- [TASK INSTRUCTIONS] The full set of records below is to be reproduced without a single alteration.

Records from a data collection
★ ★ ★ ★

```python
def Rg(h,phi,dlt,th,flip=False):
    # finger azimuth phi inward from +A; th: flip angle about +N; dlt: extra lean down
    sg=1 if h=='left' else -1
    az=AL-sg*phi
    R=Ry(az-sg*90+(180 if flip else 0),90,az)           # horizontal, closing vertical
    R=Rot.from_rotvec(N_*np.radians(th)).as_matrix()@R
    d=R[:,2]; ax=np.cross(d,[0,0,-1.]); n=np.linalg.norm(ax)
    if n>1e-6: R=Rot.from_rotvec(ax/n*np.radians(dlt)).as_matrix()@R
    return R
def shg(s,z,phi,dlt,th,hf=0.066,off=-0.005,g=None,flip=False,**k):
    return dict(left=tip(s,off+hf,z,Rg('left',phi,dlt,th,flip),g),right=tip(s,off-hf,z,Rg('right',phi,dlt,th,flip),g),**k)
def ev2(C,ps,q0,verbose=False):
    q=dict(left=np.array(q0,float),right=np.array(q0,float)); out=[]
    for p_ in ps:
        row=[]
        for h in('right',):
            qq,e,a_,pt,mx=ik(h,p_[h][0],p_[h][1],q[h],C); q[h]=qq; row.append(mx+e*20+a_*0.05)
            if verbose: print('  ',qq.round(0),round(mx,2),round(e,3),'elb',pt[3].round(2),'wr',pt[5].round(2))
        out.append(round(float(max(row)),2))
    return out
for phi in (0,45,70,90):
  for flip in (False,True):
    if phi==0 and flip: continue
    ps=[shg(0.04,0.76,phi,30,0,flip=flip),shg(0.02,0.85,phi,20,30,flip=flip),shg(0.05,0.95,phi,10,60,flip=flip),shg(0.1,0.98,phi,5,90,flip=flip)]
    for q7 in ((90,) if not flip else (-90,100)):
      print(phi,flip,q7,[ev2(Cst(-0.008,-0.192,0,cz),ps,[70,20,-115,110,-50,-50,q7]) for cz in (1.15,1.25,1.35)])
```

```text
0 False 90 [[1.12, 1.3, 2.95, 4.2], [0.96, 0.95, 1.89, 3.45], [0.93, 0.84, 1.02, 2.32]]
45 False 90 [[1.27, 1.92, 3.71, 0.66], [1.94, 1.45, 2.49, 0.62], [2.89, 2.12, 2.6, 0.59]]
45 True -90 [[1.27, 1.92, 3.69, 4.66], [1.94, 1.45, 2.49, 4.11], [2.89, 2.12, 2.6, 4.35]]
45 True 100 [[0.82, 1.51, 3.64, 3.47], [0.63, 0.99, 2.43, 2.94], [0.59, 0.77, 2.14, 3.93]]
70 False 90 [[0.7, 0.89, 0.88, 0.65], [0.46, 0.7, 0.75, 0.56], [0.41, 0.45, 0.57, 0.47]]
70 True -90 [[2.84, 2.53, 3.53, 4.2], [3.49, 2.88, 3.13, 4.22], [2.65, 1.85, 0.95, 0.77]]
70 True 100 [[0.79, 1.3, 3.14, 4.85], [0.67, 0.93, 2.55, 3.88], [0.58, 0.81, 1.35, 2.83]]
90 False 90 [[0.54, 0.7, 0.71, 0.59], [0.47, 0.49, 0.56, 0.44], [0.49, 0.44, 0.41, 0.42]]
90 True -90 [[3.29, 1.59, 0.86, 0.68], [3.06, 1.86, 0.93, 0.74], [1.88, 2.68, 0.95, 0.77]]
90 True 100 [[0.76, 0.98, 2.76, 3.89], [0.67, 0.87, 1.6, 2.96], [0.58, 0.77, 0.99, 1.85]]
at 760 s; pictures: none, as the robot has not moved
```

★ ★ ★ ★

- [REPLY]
```python
def Rg(h,phi,dlt,th,flip=False):
    # finger azimuth phi inward from +A; th: flip angle about +N; dlt: extra lean down
    sg=1 if h=='left' else -1
    az=AL-sg*phi
    R=Ry(az-sg*90+(180 if flip else 0),90,az)           # horizontal, closing vertical
    R=Rot.from_rotvec(N_*np.radians(th)).as_matrix()@R
    d=R[:,2]; ax=np.cross(d,[0,0,-1.]); n=np.linalg.norm(ax)
    if n>1e-6: R=Rot.from_rotvec(ax/n*np.radians(dlt)).as_matrix()@R
    return R
def shg(s,z,phi,dlt,th,hf=0.066,off=-0.005,g=None,flip=False,**k):
    return dict(left=tip(s,off+hf,z,Rg('left',phi,dlt,th,flip),g),right=tip(s,off-hf,z,Rg('right',phi,dlt,th,flip),g),**k)
def ev2(C,ps,q0,verbose=False):
    q=dict(left=np.array(q0,float),right=np.array(q0,float)); out=[]
    for p_ in ps:
        row=[]
        for h in('right',):
            qq,e,a_,pt,mx=ik(h,p_[h][0],p_[h][1],q[h],C); q[h]=qq; row.append(mx+e*20+a_*0.05)
            if verbose: print('  ',qq.round(0),round(mx,2),round(e,3),'elb',pt[3].round(2),'wr',pt[5].round(2))
        out.append(round(float(max(row)),2))
    return out
for phi in (0,45,70,90):
  for flip in (False,True):
    if phi==0 and flip: continue
    ps=[shg(0.04,0.76,phi,30,0,flip=flip),shg(0.02,0.85,phi,20,30,flip=flip),shg(0.05,0.95,phi,10,60,flip=flip),shg(0.1,0.98,phi,5,90,flip=flip)]
    for q7 in ((90,) if not flip else (-90,100)):
      print(phi,flip,q7,[ev2(Cst(-0.008,-0.192,0,cz),ps,[70,20,-115,110,-50,-50,q7]) for cz in (1.15,1.25,1.35)])
```

```text
0 False 90 [[1.12, 1.3, 2.95, 4.2], [0.96, 0.95, 1.89, 3.45], [0.93, 0.84, 1.02, 2.32]]
45 False 90 [[1.27, 1.92, 3.71, 0.66], [1.94, 1.45, 2.49, 0.62], [2.89, 2.12, 2.6, 0.59]]
45 True -90 [[1.27, 1.92, 3.69, 4.66], [1.94, 1.45, 2.49, 4.11], [2.89, 2.12, 2.6, 4.35]]
45 True 100 [[0.82, 1.51, 3.64, 3.47], [0.63, 0.99, 2.43, 2.94], [0.59, 0.77, 2.14, 3.93]]
70 False 90 [[0.7, 0.89, 0.88, 0.65], [0.46, 0.7, 0.75, 0.56], [0.41, 0.45, 0.57, 0.47]]
70 True -90 [[2.84, 2.53, 3.53, 4.2], [3.49, 2.88, 3.13, 4.22], [2.65, 1.85, 0.95, 0.77]]
70 True 100 [[0.79, 1.3, 3.14, 4.85], [0.67, 0.93, 2.55, 3.88], [0.58, 0.81, 1.35, 2.83]]
90 False 90 [[0.54, 0.7, 0.71, 0.59], [0.47, 0.49, 0.56, 0.44], [0.49, 0.44, 0.41, 0.42]]
90 True -90 [[3.29, 1.59, 0.86, 0.68], [3.06, 1.86, 0.93, 0.74], [1.88, 2.68, 0.95, 0.77]]
90 True 100 [[0.76, 0.98, 2.76, 3.89], [0.67, 0.87, 1.6, 2.96], [0.58, 0.77, 0.99, 1.85]]
at 760 s; pictures: none, as the robot has not moved
```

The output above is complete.